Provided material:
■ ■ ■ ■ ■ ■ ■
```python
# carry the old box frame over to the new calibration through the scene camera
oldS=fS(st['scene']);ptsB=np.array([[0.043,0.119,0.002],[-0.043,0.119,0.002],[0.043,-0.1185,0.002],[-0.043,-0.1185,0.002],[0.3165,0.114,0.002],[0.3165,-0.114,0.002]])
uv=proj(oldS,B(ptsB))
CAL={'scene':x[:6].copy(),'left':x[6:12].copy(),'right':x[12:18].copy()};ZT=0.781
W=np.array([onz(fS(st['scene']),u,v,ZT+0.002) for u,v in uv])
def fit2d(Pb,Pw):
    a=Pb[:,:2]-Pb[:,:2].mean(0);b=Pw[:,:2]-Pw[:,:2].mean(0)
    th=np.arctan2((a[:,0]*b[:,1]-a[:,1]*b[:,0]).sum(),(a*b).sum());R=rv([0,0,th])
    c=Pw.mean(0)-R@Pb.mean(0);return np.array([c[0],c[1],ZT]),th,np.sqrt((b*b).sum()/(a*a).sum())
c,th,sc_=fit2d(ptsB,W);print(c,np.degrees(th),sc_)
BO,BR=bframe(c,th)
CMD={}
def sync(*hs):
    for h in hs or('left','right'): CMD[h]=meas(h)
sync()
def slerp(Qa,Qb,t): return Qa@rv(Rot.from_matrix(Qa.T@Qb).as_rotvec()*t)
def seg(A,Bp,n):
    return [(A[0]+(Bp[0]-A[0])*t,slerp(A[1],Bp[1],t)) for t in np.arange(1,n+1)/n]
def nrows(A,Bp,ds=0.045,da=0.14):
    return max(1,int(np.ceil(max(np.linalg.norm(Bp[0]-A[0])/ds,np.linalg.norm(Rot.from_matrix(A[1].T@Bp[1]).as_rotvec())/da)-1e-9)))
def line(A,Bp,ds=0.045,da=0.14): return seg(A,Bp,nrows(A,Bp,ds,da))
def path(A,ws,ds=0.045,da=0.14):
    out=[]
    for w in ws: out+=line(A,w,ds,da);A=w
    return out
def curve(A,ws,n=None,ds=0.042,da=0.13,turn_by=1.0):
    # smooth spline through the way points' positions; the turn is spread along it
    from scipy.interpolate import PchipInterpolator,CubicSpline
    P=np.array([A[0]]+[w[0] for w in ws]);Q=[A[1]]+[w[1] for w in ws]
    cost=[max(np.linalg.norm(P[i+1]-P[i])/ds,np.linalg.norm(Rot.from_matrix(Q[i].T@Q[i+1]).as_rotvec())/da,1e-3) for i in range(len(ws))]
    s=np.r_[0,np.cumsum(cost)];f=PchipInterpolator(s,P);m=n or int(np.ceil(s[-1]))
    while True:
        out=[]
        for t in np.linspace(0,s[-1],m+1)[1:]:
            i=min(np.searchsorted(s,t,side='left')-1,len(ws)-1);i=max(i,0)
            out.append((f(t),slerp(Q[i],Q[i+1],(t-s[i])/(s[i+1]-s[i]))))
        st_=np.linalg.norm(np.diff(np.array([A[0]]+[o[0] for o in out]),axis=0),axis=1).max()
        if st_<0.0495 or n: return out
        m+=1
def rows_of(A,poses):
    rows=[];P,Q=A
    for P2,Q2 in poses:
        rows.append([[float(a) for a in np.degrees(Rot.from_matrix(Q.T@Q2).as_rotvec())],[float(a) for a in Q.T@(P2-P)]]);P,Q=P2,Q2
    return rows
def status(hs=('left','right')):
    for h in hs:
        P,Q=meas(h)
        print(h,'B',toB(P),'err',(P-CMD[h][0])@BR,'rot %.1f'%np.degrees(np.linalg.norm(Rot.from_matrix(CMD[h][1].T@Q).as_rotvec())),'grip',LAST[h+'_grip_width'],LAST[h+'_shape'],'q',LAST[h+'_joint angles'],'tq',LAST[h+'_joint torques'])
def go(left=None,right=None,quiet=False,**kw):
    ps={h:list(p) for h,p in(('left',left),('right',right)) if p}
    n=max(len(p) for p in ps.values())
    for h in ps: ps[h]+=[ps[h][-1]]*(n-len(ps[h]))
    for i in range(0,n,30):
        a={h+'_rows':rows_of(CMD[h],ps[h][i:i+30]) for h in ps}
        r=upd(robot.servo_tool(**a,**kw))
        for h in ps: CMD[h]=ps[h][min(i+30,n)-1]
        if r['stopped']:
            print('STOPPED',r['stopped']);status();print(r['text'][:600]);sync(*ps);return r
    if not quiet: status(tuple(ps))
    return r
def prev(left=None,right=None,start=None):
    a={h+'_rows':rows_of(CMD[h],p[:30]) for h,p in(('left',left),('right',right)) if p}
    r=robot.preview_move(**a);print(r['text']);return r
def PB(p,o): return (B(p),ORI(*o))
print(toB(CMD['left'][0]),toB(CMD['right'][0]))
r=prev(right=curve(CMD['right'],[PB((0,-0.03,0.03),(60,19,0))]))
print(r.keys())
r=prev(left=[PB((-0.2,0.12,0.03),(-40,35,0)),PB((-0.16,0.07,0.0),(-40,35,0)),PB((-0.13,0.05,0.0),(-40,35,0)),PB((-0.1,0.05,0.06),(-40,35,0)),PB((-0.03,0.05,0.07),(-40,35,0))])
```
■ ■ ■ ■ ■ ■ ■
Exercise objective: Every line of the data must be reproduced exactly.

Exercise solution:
```python
# carry the old box frame over to the new calibration through the scene camera
oldS=fS(st['scene']);ptsB=np.array([[0.043,0.119,0.002],[-0.043,0.119,0.002],[0.043,-0.1185,0.002],[-0.043,-0.1185,0.002],[0.3165,0.114,0.002],[0.3165,-0.114,0.002]])
uv=proj(oldS,B(ptsB))
CAL={'scene':x[:6].copy(),'left':x[6:12].copy(),'right':x[12:18].copy()};ZT=0.781
W=np.array([onz(fS(st['scene']),u,v,ZT+0.002) for u,v in uv])
def fit2d(Pb,Pw):
    a=Pb[:,:2]-Pb[:,:2].mean(0);b=Pw[:,:2]-Pw[:,:2].mean(0)
    th=np.arctan2((a[:,0]*b[:,1]-a[:,1]*b[:,0]).sum(),(a*b).sum());R=rv([0,0,th])
    c=Pw.mean(0)-R@Pb.mean(0);return np.array([c[0],c[1],ZT]),th,np.sqrt((b*b).sum()/(a*a).sum())
c,th,sc_=fit2d(ptsB,W);print(c,np.degrees(th),sc_)
BO,BR=bframe(c,th)
CMD={}
def sync(*hs):
    for h in hs or('left','right'): CMD[h]=meas(h)
sync()
def slerp(Qa,Qb,t): return Qa@rv(Rot.from_matrix(Qa.T@Qb).as_rotvec()*t)
def seg(A,Bp,n):
    return [(A[0]+(Bp[0]-A[0])*t,slerp(A[1],Bp[1],t)) for t in np.arange(1,n+1)/n]
def nrows(A,Bp,ds=0.045,da=0.14):
    return max(1,int(np.ceil(max(np.linalg.norm(Bp[0]-A[0])/ds,np.linalg.norm(Rot.from_matrix(A[1].T@Bp[1]).as_rotvec())/da)-1e-9)))
def line(A,Bp,ds=0.045,da=0.14): return seg(A,Bp,nrows(A,Bp,ds,da))
def path(A,ws,ds=0.045,da=0.14):
    out=[]
    for w in ws: out+=line(A,w,ds,da);A=w
    return out
def curve(A,ws,n=None,ds=0.042,da=0.13,turn_by=1.0):
    # smooth spline through the way points' positions; the turn is spread along it
    from scipy.interpolate import PchipInterpolator,CubicSpline
    P=np.array([A[0]]+[w[0] for w in ws]);Q=[A[1]]+[w[1] for w in ws]
    cost=[max(np.linalg.norm(P[i+1]-P[i])/ds,np.linalg.norm(Rot.from_matrix(Q[i].T@Q[i+1]).as_rotvec())/da,1e-3) for i in range(len(ws))]
    s=np.r_[0,np.cumsum(cost)];f=PchipInterpolator(s,P);m=n or int(np.ceil(s[-1]))
    while True:
        out=[]
        for t in np.linspace(0,s[-1],m+1)[1:]:
            i=min(np.searchsorted(s,t,side='left')-1,len(ws)-1);i=max(i,0)
            out.append((f(t),slerp(Q[i],Q[i+1],(t-s[i])/(s[i+1]-s[i]))))
        st_=np.linalg.norm(np.diff(np.array([A[0]]+[o[0] for o in out]),axis=0),axis=1).max()
        if st_<0.0495 or n: return out
        m+=1
def rows_of(A,poses):
    rows=[];P,Q=A
    for P2,Q2 in poses:
        rows.append([[float(a) for a in np.degrees(Rot.from_matrix(Q.T@Q2).as_rotvec())],[float(a) for a in Q.T@(P2-P)]]);P,Q=P2,Q2
    return rows
def status(hs=('left','right')):
    for h in hs:
        P,Q=meas(h)
        print(h,'B',toB(P),'err',(P-CMD[h][0])@BR,'rot %.1f'%np.degrees(np.linalg.norm(Rot.from_matrix(CMD[h][1].T@Q).as_rotvec())),'grip',LAST[h+'_grip_width'],LAST[h+'_shape'],'q',LAST[h+'_joint angles'],'tq',LAST[h+'_joint torques'])
def go(left=None,right=None,quiet=False,**kw):
    ps={h:list(p) for h,p in(('left',left),('right',right)) if p}
    n=max(len(p) for p in ps.values())
    for h in ps: ps[h]+=[ps[h][-1]]*(n-len(ps[h]))
    for i in range(0,n,30):
        a={h+'_rows':rows_of(CMD[h],ps[h][i:i+30]) for h in ps}
        r=upd(robot.servo_tool(**a,**kw))
        for h in ps: CMD[h]=ps[h][min(i+30,n)-1]
        if r['stopped']:
            print('STOPPED',r['stopped']);status();print(r['text'][:600]);sync(*ps);return r
    if not quiet: status(tuple(ps))
    return r
def prev(left=None,right=None,start=None):
    a={h+'_rows':rows_of(CMD[h],p[:30]) for h,p in(('left',left),('right',right)) if p}
    r=robot.preview_move(**a);print(r['text']);return r
def PB(p,o): return (B(p),ORI(*o))
print(toB(CMD['left'][0]),toB(CMD['right'][0]))
r=prev(right=curve(CMD['right'],[PB((0,-0.03,0.03),(60,19,0))]))
print(r.keys())
r=prev(left=[PB((-0.2,0.12,0.03),(-40,35,0)),PB((-0.16,0.07,0.0),(-40,35,0)),PB((-0.13,0.05,0.0),(-40,35,0)),PB((-0.1,0.05,0.06),(-40,35,0)),PB((-0.03,0.05,0.07),(-40,35,0))])
```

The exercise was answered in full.